Rule #6: Don’t be a hypocrite.

One of the real ironies about culture warriors is that each side tends to fail in the same ways they accuse their opposition of failing. In other words, don’t accuse a conservative of being ignorant if you have made zero effort to read up on the conservative arguments you’re challenging. Don’t accuse opponents of being bigoted if you are suspicious of them because of the church they attend. Don’t blame them for all the bad things their party’s members do, if you don’t want to be blamed for every dumb thing liberal politicians do. Do unto others…

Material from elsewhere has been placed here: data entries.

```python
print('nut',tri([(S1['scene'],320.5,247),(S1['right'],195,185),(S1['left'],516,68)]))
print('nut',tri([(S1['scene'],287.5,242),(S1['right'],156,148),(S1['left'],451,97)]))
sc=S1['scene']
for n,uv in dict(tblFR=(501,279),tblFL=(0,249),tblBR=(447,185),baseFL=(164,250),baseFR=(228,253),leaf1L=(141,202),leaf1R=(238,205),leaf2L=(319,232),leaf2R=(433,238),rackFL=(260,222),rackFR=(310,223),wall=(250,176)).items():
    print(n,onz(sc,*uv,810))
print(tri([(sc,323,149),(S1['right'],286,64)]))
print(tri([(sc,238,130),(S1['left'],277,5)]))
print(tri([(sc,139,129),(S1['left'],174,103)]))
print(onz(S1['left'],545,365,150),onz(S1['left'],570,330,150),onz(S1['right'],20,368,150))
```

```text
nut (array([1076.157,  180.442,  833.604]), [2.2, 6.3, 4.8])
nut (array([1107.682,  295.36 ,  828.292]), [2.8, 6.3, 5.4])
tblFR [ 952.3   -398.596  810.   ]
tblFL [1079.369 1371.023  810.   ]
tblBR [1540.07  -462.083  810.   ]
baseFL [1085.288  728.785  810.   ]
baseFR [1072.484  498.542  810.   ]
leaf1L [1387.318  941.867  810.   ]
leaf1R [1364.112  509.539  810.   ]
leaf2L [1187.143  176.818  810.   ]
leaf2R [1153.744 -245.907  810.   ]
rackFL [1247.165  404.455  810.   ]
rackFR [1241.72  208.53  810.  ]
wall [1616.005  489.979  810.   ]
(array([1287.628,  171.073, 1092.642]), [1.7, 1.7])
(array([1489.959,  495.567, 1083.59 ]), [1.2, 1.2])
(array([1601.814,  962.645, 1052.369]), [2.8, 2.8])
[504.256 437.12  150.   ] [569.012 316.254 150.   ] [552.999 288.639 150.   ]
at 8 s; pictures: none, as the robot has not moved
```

Rule #7: Remember why all this matters.

To those tempted to disengage, to unfriend, to write off those who seem impervious to reason, remember this: These culture war conversations get so heated because at their core, they reflect something fundamental to our being. Those of us on the left feel deeply the pain of injustice toward our LGBTQ brothers and sisters, our friends and family of color, our friends and family lost to gun violence. We feel a deep responsibility to care for the poor, and to go to great lengths for peace and equality. We must also remember that those who disagree with us ground their views of God, of family and of morality in their deepest-held convictions. Ultimately, we should debate these issues on the grounds of public policy, not ad hominem attacks. And when the debate gets heated, call a time-out. Share a meal, change the subject and stay connected to argue another day. Minds do change. Hope remains. As Dr. King would say, “The arc of the moral universe is long, but it bends toward justice.”